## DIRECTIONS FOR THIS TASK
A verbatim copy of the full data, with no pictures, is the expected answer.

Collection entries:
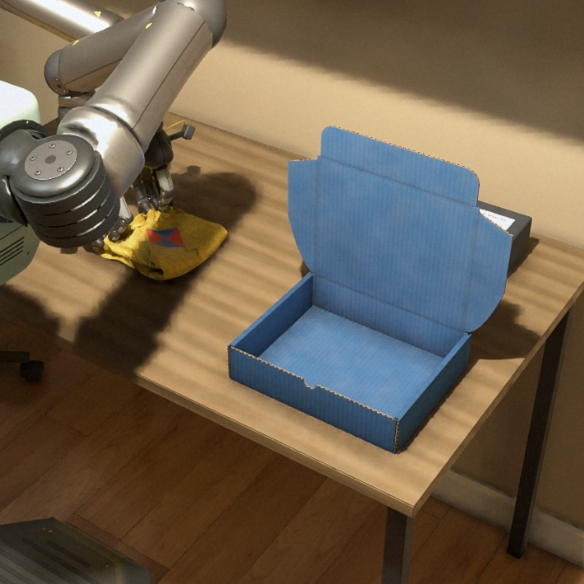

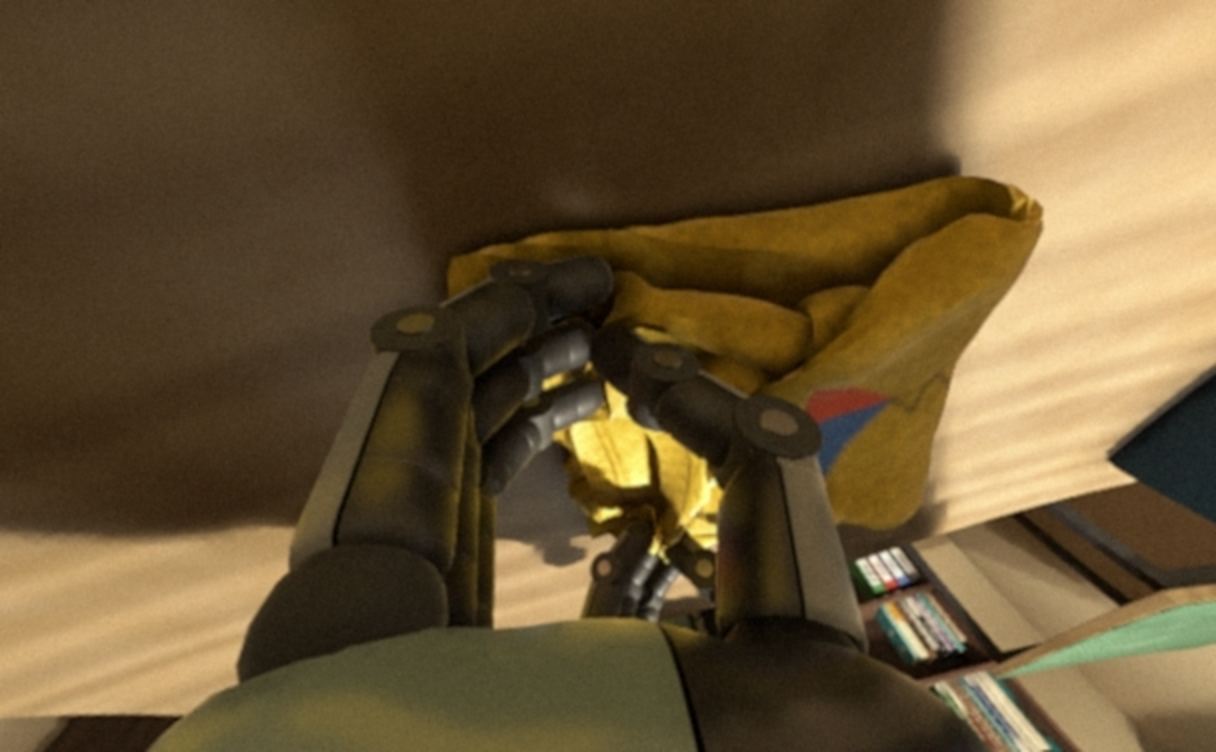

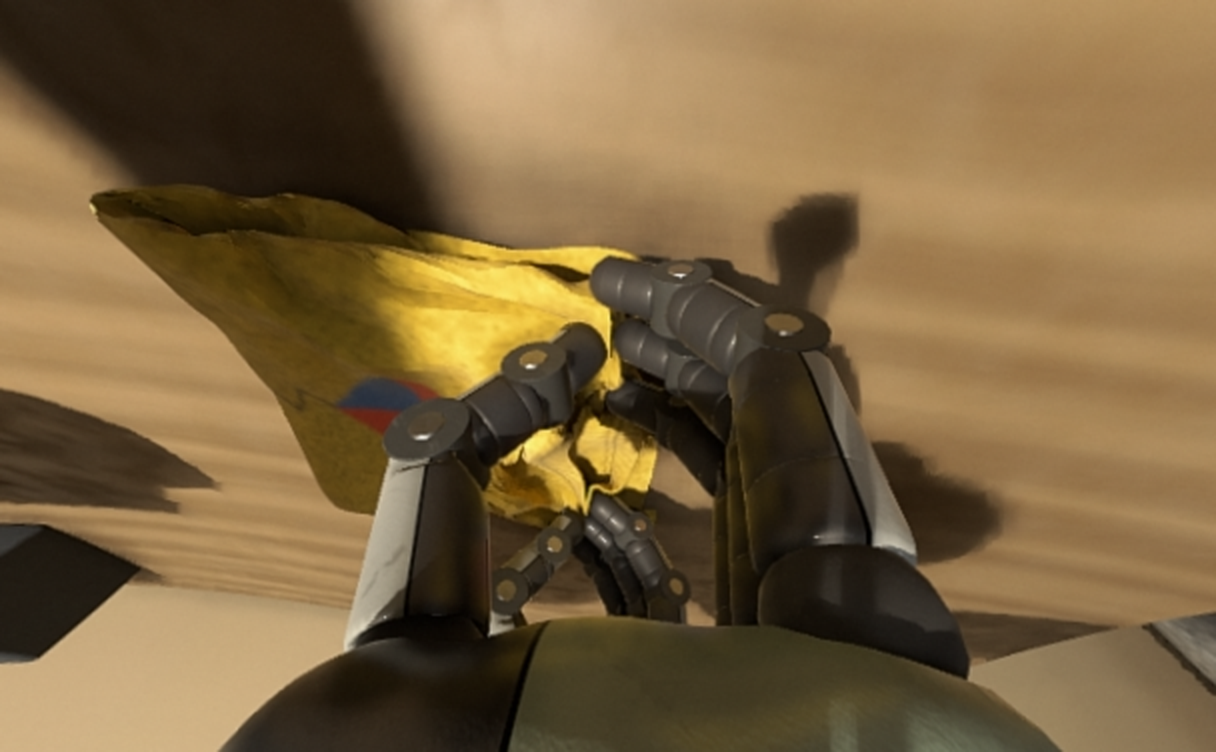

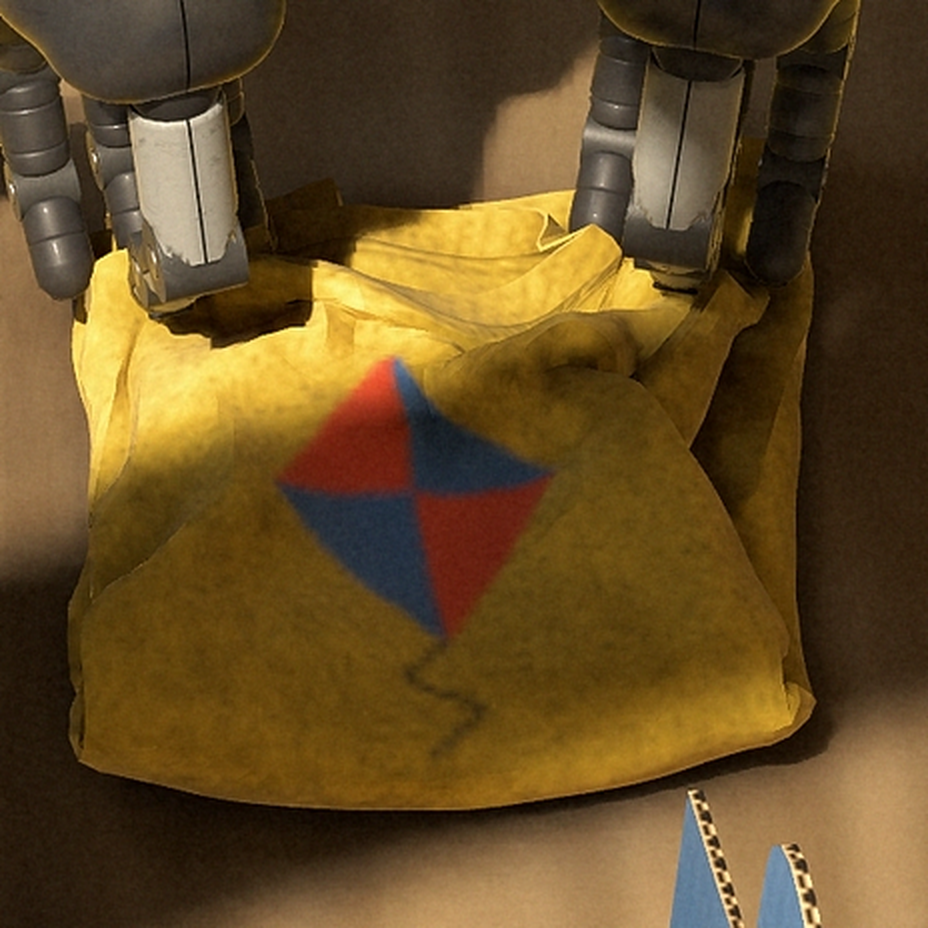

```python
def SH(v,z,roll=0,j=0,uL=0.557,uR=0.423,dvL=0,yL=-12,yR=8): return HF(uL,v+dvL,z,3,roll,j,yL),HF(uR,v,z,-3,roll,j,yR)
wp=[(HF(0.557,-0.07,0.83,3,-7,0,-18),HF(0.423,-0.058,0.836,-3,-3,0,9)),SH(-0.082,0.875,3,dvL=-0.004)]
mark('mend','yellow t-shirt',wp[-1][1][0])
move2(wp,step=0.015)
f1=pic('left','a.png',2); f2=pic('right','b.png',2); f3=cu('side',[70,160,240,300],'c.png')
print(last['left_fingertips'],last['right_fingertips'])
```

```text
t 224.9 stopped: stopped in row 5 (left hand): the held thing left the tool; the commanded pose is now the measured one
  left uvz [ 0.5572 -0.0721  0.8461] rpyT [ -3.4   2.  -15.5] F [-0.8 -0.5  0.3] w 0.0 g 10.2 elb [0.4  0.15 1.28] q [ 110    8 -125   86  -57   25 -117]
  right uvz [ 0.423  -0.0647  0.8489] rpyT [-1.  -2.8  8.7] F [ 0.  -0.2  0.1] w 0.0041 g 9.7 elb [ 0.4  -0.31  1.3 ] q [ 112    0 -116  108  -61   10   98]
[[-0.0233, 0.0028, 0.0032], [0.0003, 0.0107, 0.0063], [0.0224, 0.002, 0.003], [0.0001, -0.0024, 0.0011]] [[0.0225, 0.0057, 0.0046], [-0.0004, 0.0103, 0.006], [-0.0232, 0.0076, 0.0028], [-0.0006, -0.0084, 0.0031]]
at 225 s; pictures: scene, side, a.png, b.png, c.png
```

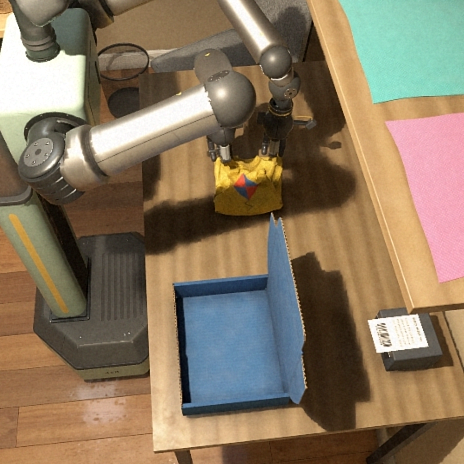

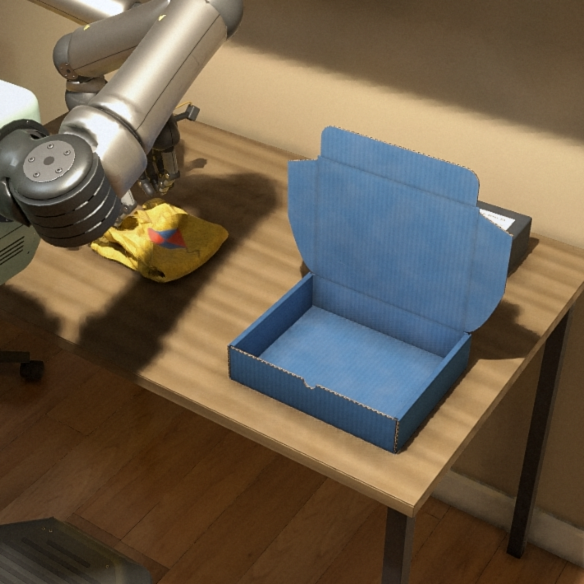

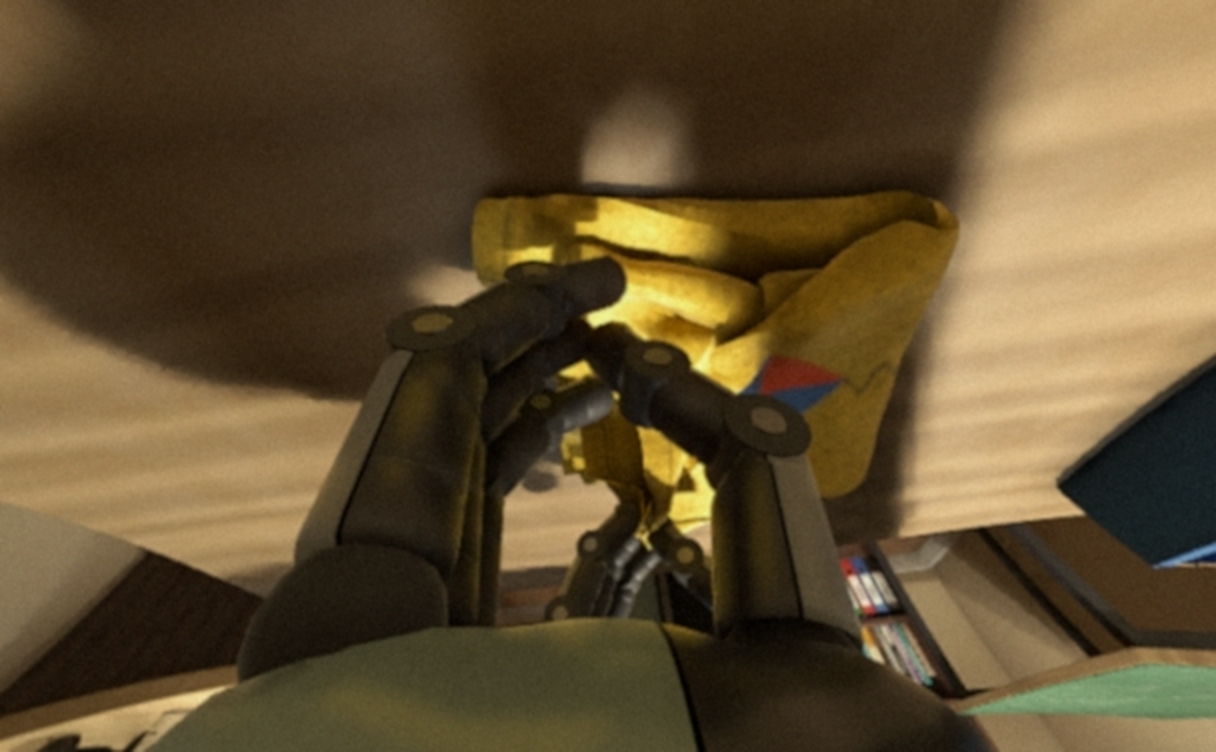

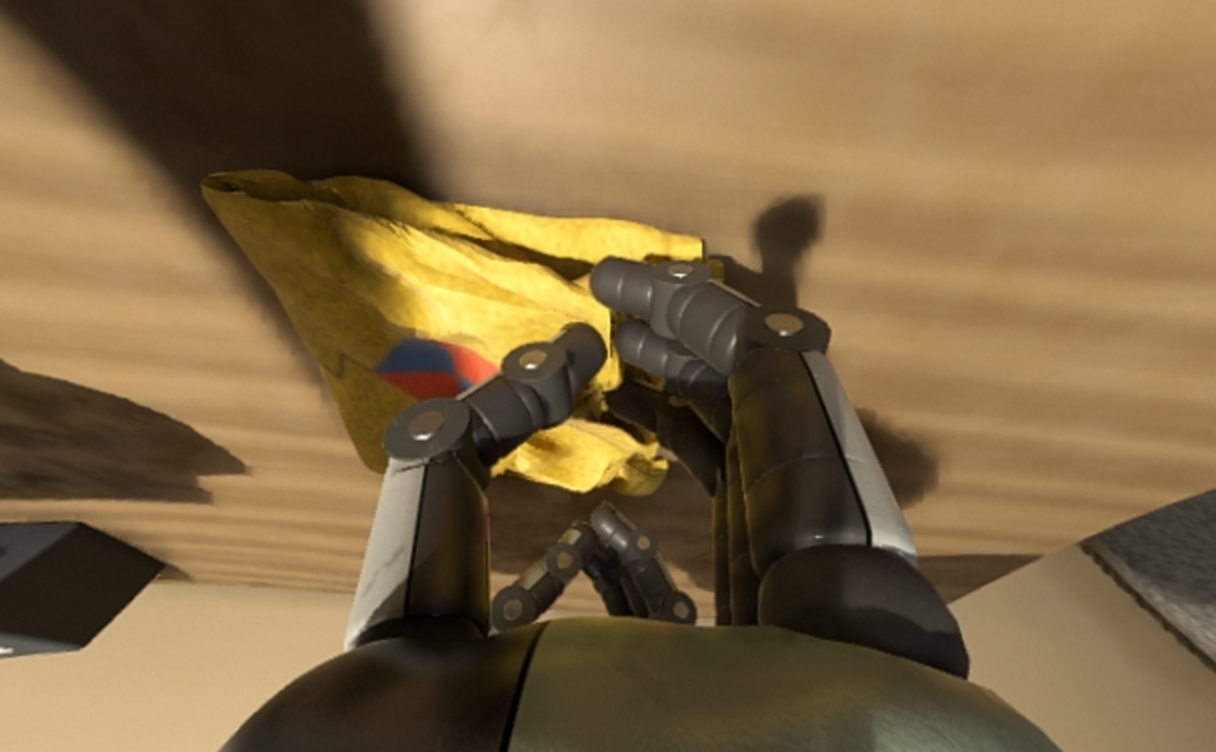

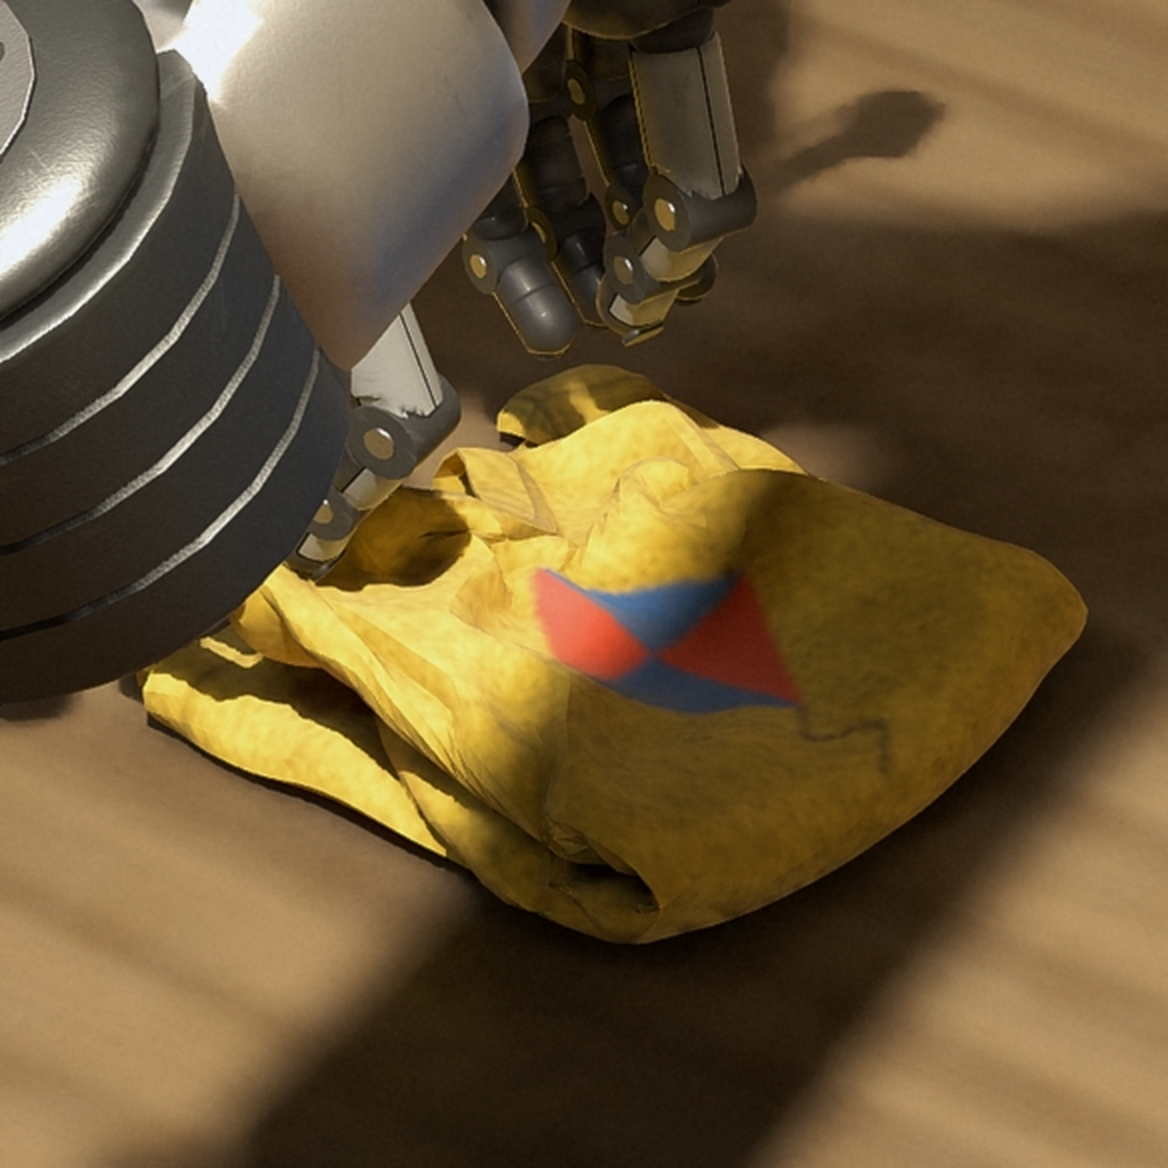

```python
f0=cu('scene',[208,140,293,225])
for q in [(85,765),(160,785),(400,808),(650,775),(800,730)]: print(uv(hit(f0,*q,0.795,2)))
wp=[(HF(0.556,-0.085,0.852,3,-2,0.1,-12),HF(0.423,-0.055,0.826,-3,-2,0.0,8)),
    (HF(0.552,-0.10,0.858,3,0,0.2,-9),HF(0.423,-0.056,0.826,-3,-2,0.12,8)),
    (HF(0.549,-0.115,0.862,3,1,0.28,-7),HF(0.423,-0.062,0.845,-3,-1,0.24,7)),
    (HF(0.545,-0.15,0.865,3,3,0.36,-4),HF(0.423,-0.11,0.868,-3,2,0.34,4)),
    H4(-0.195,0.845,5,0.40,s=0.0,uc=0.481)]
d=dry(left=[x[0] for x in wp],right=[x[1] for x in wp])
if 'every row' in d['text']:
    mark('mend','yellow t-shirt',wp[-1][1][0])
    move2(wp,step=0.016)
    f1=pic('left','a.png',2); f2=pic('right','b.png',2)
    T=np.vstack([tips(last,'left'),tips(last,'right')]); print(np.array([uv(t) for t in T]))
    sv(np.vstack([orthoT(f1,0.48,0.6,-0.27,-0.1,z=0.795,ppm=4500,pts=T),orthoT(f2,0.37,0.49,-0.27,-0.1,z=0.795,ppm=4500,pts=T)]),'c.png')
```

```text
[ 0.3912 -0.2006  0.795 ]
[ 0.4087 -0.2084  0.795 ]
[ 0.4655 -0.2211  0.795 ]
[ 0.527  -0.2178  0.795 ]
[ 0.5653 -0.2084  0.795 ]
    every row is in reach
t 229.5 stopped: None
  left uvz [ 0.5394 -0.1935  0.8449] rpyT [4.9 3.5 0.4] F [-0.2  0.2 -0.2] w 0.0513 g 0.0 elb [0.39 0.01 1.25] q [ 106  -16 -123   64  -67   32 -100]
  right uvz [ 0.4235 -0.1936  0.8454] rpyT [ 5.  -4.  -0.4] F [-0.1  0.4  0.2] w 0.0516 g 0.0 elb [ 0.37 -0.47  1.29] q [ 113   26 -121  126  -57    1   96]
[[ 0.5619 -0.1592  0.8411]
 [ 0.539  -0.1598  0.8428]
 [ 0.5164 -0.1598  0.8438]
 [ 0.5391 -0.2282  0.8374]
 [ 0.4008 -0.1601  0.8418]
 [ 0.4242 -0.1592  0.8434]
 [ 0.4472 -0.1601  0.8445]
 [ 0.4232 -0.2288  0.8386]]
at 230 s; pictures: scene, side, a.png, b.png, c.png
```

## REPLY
```python
def SH(v,z,roll=0,j=0,uL=0.557,uR=0.423,dvL=0,yL=-12,yR=8): return HF(uL,v+dvL,z,3,roll,j,yL),HF(uR,v,z,-3,roll,j,yR)
wp=[(HF(0.557,-0.07,0.83,3,-7,0,-18),HF(0.423,-0.058,0.836,-3,-3,0,9)),SH(-0.082,0.875,3,dvL=-0.004)]
mark('mend','yellow t-shirt',wp[-1][1][0])
move2(wp,step=0.015)
f1=pic('left','a.png',2); f2=pic('right','b.png',2); f3=cu('side',[70,160,240,300],'c.png')
print(last['left_fingertips'],last['right_fingertips'])
```

```text
t 224.9 stopped: stopped in row 5 (left hand): the held thing left the tool; the commanded pose is now the measured one
  left uvz [ 0.5572 -0.0721  0.8461] rpyT [ -3.4   2.  -15.5] F [-0.8 -0.5  0.3] w 0.0 g 10.2 elb [0.4  0.15 1.28] q [ 110    8 -125   86  -57   25 -117]
  right uvz [ 0.423  -0.0647  0.8489] rpyT [-1.  -2.8  8.7] F [ 0.  -0.2  0.1] w 0.0041 g 9.7 elb [ 0.4  -0.31  1.3 ] q [ 112    0 -116  108  -61   10   98]
[[-0.0233, 0.0028, 0.0032], [0.0003, 0.0107, 0.0063], [0.0224, 0.002, 0.003], [0.0001, -0.0024, 0.0011]] [[0.0225, 0.0057, 0.0046], [-0.0004, 0.0103, 0.006], [-0.0232, 0.0076, 0.0028], [-0.0006, -0.0084, 0.0031]]
at 225 s; pictures: scene, side, a.png, b.png, c.png
```






```python
f0=cu('scene',[208,140,293,225])
for q in [(85,765),(160,785),(400,808),(650,775),(800,730)]: print(uv(hit(f0,*q,0.795,2)))
wp=[(HF(0.556,-0.085,0.852,3,-2,0.1,-12),HF(0.423,-0.055,0.826,-3,-2,0.0,8)),
    (HF(0.552,-0.10,0.858,3,0,0.2,-9),HF(0.423,-0.056,0.826,-3,-2,0.12,8)),
    (HF(0.549,-0.115,0.862,3,1,0.28,-7),HF(0.423,-0.062,0.845,-3,-1,0.24,7)),
    (HF(0.545,-0.15,0.865,3,3,0.36,-4),HF(0.423,-0.11,0.868,-3,2,0.34,4)),
    H4(-0.195,0.845,5,0.40,s=0.0,uc=0.481)]
d=dry(left=[x[0] for x in wp],right=[x[1] for x in wp])
if 'every row' in d['text']:
    mark('mend','yellow t-shirt',wp[-1][1][0])
    move2(wp,step=0.016)
    f1=pic('left','a.png',2); f2=pic('right','b.png',2)
    T=np.vstack([tips(last,'left'),tips(last,'right')]); print(np.array([uv(t) for t in T]))
    sv(np.vstack([orthoT(f1,0.48,0.6,-0.27,-0.1,z=0.795,ppm=4500,pts=T),orthoT(f2,0.37,0.49,-0.27,-0.1,z=0.795,ppm=4500,pts=T)]),'c.png')
```

```text
[ 0.3912 -0.2006  0.795 ]
[ 0.4087 -0.2084  0.795 ]
[ 0.4655 -0.2211  0.795 ]
[ 0.527  -0.2178  0.795 ]
[ 0.5653 -0.2084  0.795 ]
    every row is in reach
t 229.5 stopped: None
  left uvz [ 0.5394 -0.1935  0.8449] rpyT [4.9 3.5 0.4] F [-0.2  0.2 -0.2] w 0.0513 g 0.0 elb [0.39 0.01 1.25] q [ 106  -16 -123   64  -67   32 -100]
  right uvz [ 0.4235 -0.1936  0.8454] rpyT [ 5.  -4.  -0.4] F [-0.1  0.4  0.2] w 0.0516 g 0.0 elb [ 0.37 -0.47  1.29] q [ 113   26 -121  126  -57    1   96]
[[ 0.5619 -0.1592  0.8411]
 [ 0.539  -0.1598  0.8428]
 [ 0.5164 -0.1598  0.8438]
 [ 0.5391 -0.2282  0.8374]
 [ 0.4008 -0.1601  0.8418]
 [ 0.4242 -0.1592  0.8434]
 [ 0.4472 -0.1601  0.8445]
 [ 0.4232 -0.2288  0.8386]]
at 230 s; pictures: scene, side, a.png, b.png, c.png
```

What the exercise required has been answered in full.